A. 葉山舘の夕餉は、標準コースでも米沢牛を複数の手法で楽しめるよう献立が組まれている。さらに米沢牛を主役に据えたプランも用意されているため、予約時に確認すると良い。

本記事の参考情報

山形県公式観光・旅行情報サイト やまがたへの旅 — 上山・かみのやま温泉の観光情報
Wikipedia: かみのやま温泉 — 湯場の歴史と地理の背景
Wikipedia: 上山城 — 上山藩・羽州街道宿場の歴史

編集部から

葉山舘を取り上げるにあたって、編集部が重視したのは、湯と建物と土地の三つが一体として運営されているかという視点である。

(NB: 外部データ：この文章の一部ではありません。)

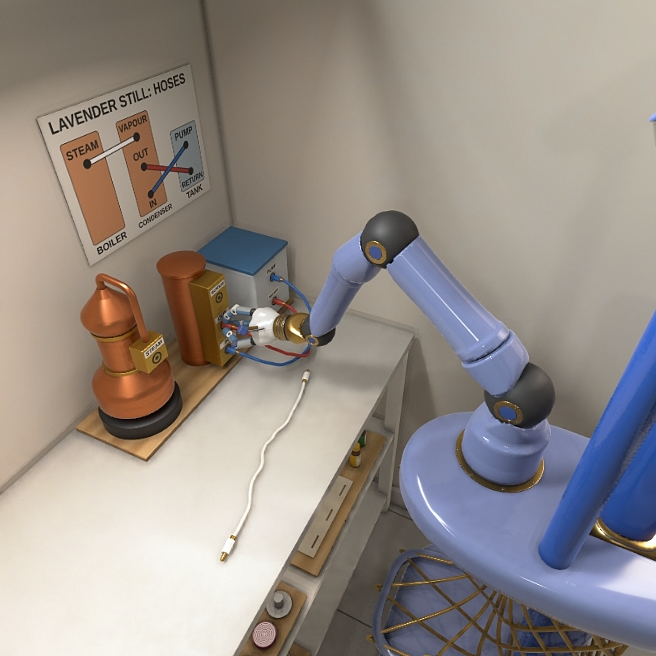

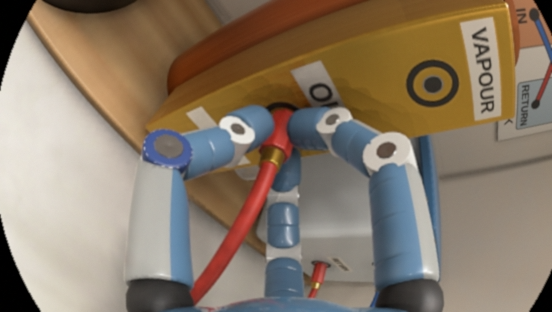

源泉百パーセントの掛け流しという湯の運用は、湯量の確保と継承の意志の両方を要する。葉山の高台に三棟を構え、城下と蔵王を借景に取り込む立地は、文政の頃から代を継ぐなかで土地と宿との関係を更新し続けてきた結果でもある。盛夏の置賜を旅するのであれば、宿のなかで一日を過ごす時間と、城下を歩く時間の両方を持ちたい。葉山舘は、その両方が叶う一軒として、編集部の記す宿のなかでも記憶に残る一軒である。次に書きたいのは、置賜の他の湯場、白布や赤湯の継承の記である。